Supply chain performance measure can be defined as an approach to judge the performance of supply chain system. Supply chain performance measures can broadly be classified into two categories −
Qualitative measures − For example, customer satisfaction and product quality.
Quantitative measures − For example, order-to-delivery lead time, supply chain response time, flexibility, resource utilization, delivery performance.
Here, we will be considering the quantitative performance measures only. The performance of a supply chain can be improvised by using a multi-dimensional strategy, which addresses how the company needs to provide services to diverse customer demands.
Mostly the measures taken for measuring the performance may be somewhat similar to each other, but the objective behind each segment is very different from the other.
Quantitative measures is the assessments used to measure the performance, and compare or track the performance or products. We can further divide the quantitative measures of supply chain performance into two types. They are −
The metrics of non-financial measures comprise cycle time, customer service level, inventory levels, resource utilization ability to perform, flexibility, and quality. In this section, we will discuss the first four dimensions of the metrics −
Cycle time is often called the lead time. It can be simply defined as the end-to-end delay in a business process. For supply chains, cycle time can be defined as the business processes of interest, supply chain process and the order-to-delivery process. In the cycle time, we should learn about two types of lead times. They are as follows −
The order-to-delivery lead time can be defined as the time of delay in the middle of the placement of order by a customer and the delivery of products to the customer. In case the item is in stock, it would be similar to the distribution lead time and order management time. If the ordered item needs to be produced, it would be the summation of supplier lead time, manufacturing lead time, distribution lead time and order management time.
The supply chain process lead time can be defined as the time taken by the supply chain to transform the raw materials into final products along with the time required to reach the products to the customer’s destination address.
Hence it comprises supplier lead time, manufacturing lead time, distribution lead time and the logistics lead time for transport of raw materials from suppliers to plants and for shipment of semi-finished/finished products in and out of intermediate storage points.
Lead time in supply chains is governed by the halts in the interface because of the interfaces between suppliers and manufacturing plants, between plants and warehouses, between distributors and retailers and many more.
Lead time compression is a crucial topic to discuss due to the time based competition and the collaboration of lead time with inventory levels, costs, and customer service levels.
The customer service level in a supply chain is marked as an operation of multiple unique performance indices. Here we have three measures to gauge performance. They are as follows −
Order fill rate − The order fill rate is the portion of customer demands that can be easily satisfied from the stock available. For this portion of customer demands, there is no need to consider the supplier lead time and the manufacturing lead time. The order fill rate could be with respect to a central warehouse or a field warehouse or stock at any level in the system.
Stockout rate − It is the reverse of order fill rate and marks the portion of orders lost because of a stockout.
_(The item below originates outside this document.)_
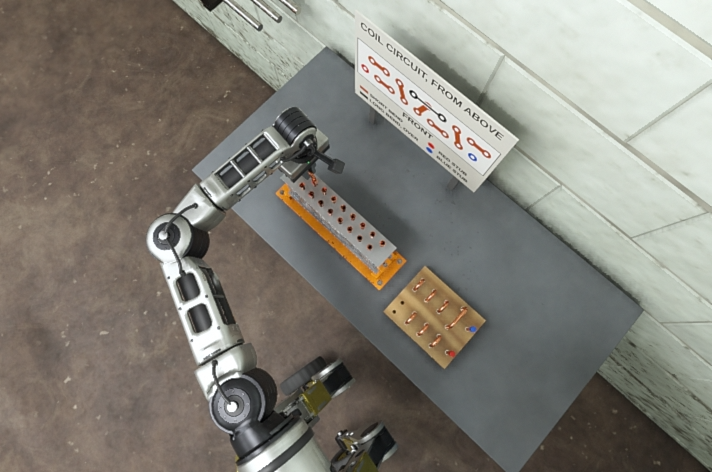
Backorder level − This is yet another measure, which is the gauge of total number of orders waiting to be filled.
Probability of on-time delivery − It is the portion of customer orders that are completed on-time, i.e., within the agreed-upon due date.
In order to maximize the customer service level, it is important to maximize order fill rate, minimize stockout rate, and minimize backorder levels.
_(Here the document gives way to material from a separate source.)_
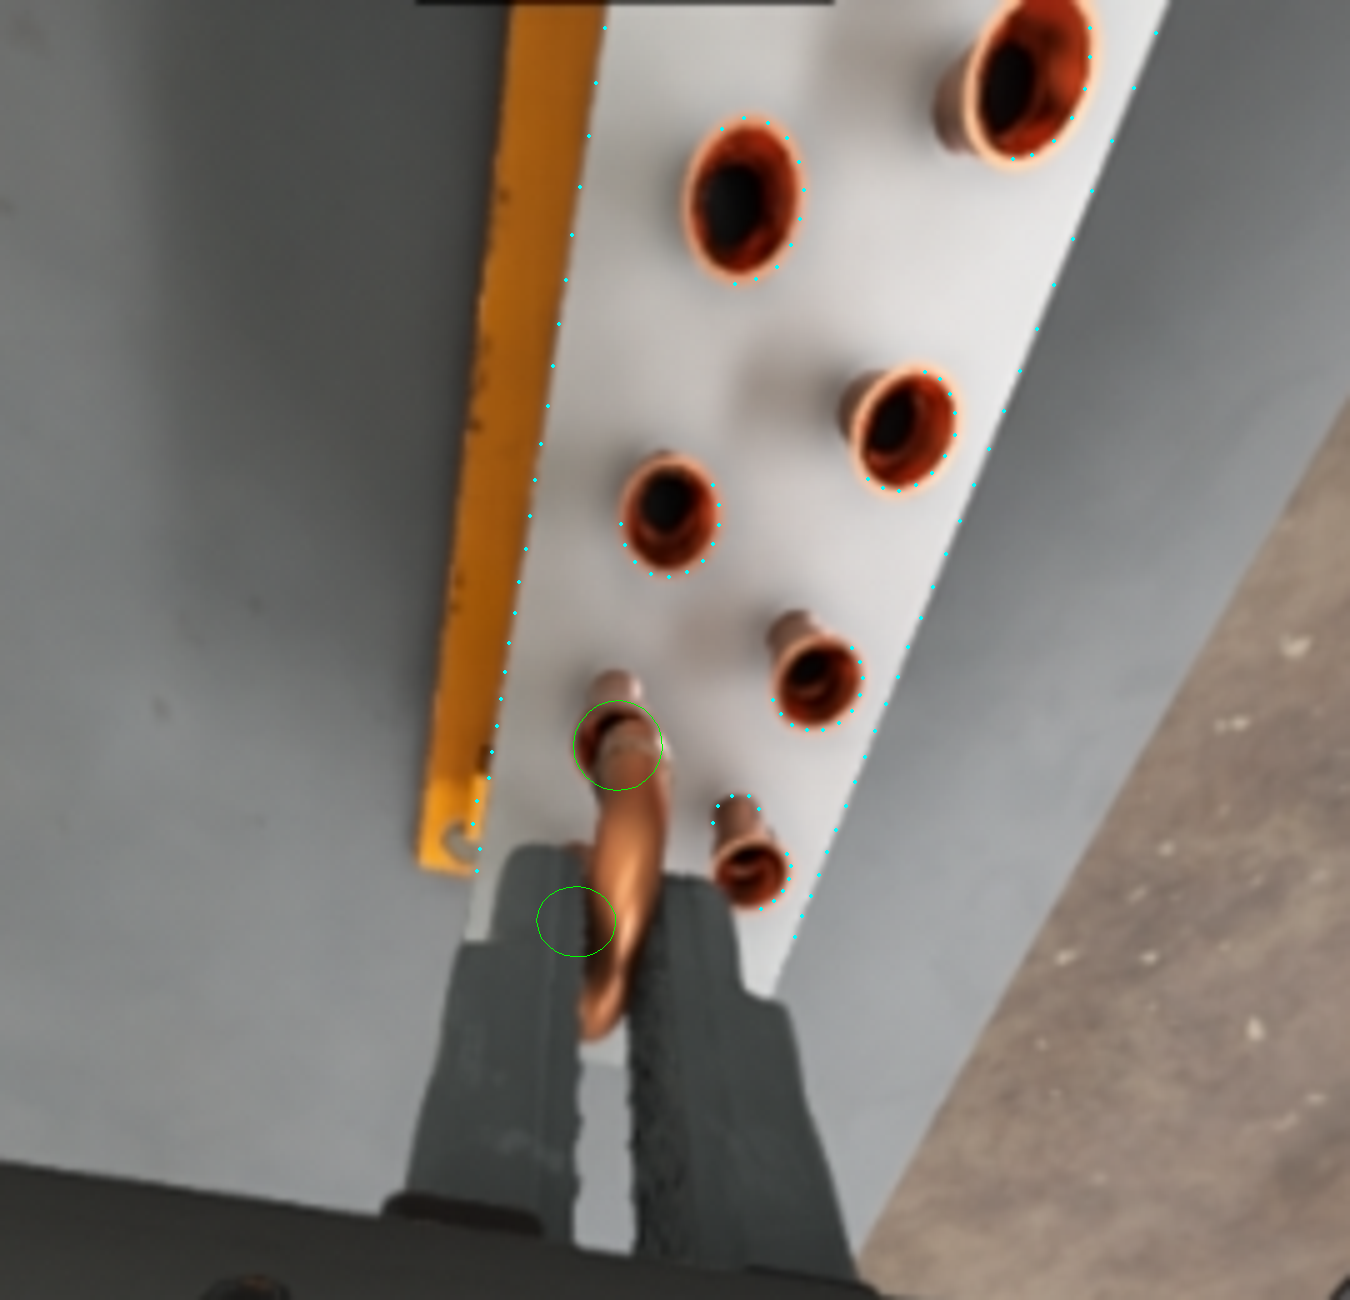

As the inventory-carrying costs increase the total costs significantly, it is essential to carry sufficient inventory to meet the customer demands. In a supply chain system, inventories can be further divided into four categories.
Every inventory is held for a different reason. It’s a must to maintain optimal levels of each type of inventory. Hence gauging the actual inventory levels will supply a better scenario of system efficiency.
In a supply chain network, huge variety of resources is used. These different types of resources available for different applications are mentioned below.
Manufacturing resources − Include the machines, material handlers, tools, etc.
Storage resources − Comprise warehouses, automated storage and retrieval systems.
Logistics resources − Engage trucks, rail transport, air-cargo carriers, etc.
Human resources − Consist of labor, scientific and technical personnel.
Financial resources − Include working capital, stocks, etc.
In the resource utilization paradigm, the main motto is to utilize all the assets or resources efficiently in order to maximize customer service levels, reduce lead times and optimize inventory levels.
The measures taken for gauging different fixed and operational costs related to a supply chain are considered the financial measures. Finally, the key objective to be achieved is to maximize the revenue by maintaining low supply chain costs.
There is a hike in prices because of the inventories, transportation, facilities, operations, technology, materials, and labor. Generally, the financial performance of a supply chain is assessed by considering the following items −
Cost of raw materials.
Revenue from goods sold.
Activity-based costs like the material handling, manufacturing, assembling rates etc.
Inventory holding costs.
Cost of expired perishable goods.
Penalties for incorrectly filled or late orders delivered to customers.
Credits for incorrectly filled or late deliveries from suppliers.
Cost of goods returned by customers.
Credits for goods returned to suppliers.
In short, we can say that the financial performance indices can be merged as one by using key modules such as activity based costing, inventory costing, transportation costing, and inter-company financial transactions.